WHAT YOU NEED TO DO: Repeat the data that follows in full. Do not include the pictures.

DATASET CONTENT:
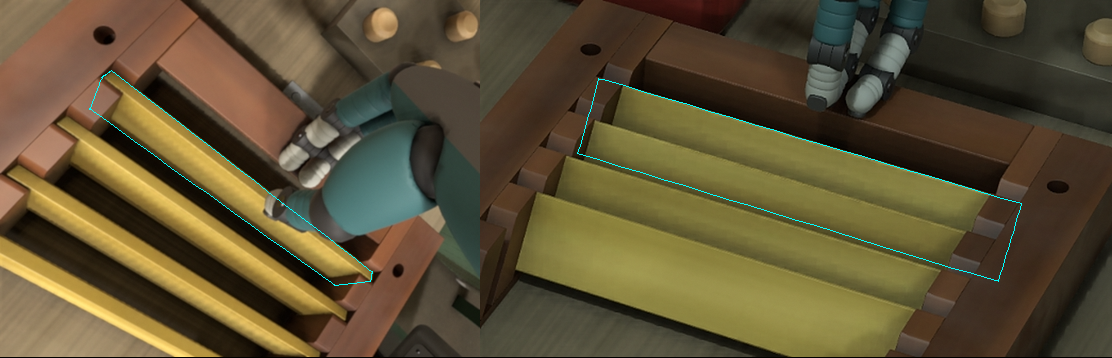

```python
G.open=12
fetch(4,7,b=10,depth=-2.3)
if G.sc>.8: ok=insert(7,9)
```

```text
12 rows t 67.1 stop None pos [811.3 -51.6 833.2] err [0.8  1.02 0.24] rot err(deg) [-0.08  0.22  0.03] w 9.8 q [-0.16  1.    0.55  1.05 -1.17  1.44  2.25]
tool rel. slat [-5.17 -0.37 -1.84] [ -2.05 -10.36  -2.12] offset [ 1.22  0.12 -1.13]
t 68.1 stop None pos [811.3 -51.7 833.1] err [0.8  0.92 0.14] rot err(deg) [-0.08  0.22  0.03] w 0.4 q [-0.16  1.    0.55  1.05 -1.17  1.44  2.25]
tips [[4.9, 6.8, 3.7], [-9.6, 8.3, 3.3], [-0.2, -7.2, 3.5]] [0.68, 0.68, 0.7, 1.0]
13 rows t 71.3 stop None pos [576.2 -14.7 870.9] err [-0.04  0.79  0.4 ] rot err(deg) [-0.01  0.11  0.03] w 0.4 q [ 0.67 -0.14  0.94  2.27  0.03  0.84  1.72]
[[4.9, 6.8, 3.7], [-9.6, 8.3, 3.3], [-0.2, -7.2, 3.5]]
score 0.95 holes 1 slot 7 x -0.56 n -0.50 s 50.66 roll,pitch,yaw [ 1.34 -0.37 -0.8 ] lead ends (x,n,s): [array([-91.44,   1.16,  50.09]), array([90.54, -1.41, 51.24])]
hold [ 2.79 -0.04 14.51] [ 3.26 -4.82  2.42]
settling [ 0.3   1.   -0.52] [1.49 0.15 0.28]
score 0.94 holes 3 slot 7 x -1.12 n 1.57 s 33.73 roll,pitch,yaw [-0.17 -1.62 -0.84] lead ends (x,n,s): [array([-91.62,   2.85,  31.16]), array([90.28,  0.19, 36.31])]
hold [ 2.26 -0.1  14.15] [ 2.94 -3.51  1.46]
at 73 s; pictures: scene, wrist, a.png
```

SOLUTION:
```python
G.open=12
fetch(4,7,b=10,depth=-2.3)
if G.sc>.8: ok=insert(7,9)
```

```text
12 rows t 67.1 stop None pos [811.3 -51.6 833.2] err [0.8  1.02 0.24] rot err(deg) [-0.08  0.22  0.03] w 9.8 q [-0.16  1.    0.55  1.05 -1.17  1.44  2.25]
tool rel. slat [-5.17 -0.37 -1.84] [ -2.05 -10.36  -2.12] offset [ 1.22  0.12 -1.13]
t 68.1 stop None pos [811.3 -51.7 833.1] err [0.8  0.92 0.14] rot err(deg) [-0.08  0.22  0.03] w 0.4 q [-0.16  1.    0.55  1.05 -1.17  1.44  2.25]
tips [[4.9, 6.8, 3.7], [-9.6, 8.3, 3.3], [-0.2, -7.2, 3.5]] [0.68, 0.68, 0.7, 1.0]
13 rows t 71.3 stop None pos [576.2 -14.7 870.9] err [-0.04  0.79  0.4 ] rot err(deg) [-0.01  0.11  0.03] w 0.4 q [ 0.67 -0.14  0.94  2.27  0.03  0.84  1.72]
[[4.9, 6.8, 3.7], [-9.6, 8.3, 3.3], [-0.2, -7.2, 3.5]]
score 0.95 holes 1 slot 7 x -0.56 n -0.50 s 50.66 roll,pitch,yaw [ 1.34 -0.37 -0.8 ] lead ends (x,n,s): [array([-91.44,   1.16,  50.09]), array([90.54, -1.41, 51.24])]
hold [ 2.79 -0.04 14.51] [ 3.26 -4.82  2.42]
settling [ 0.3   1.   -0.52] [1.49 0.15 0.28]
score 0.94 holes 3 slot 7 x -1.12 n 1.57 s 33.73 roll,pitch,yaw [-0.17 -1.62 -0.84] lead ends (x,n,s): [array([-91.62,   2.85,  31.16]), array([90.28,  0.19, 36.31])]
hold [ 2.26 -0.1  14.15] [ 2.94 -3.51  1.46]
at 73 s; pictures: scene, wrist, a.png
```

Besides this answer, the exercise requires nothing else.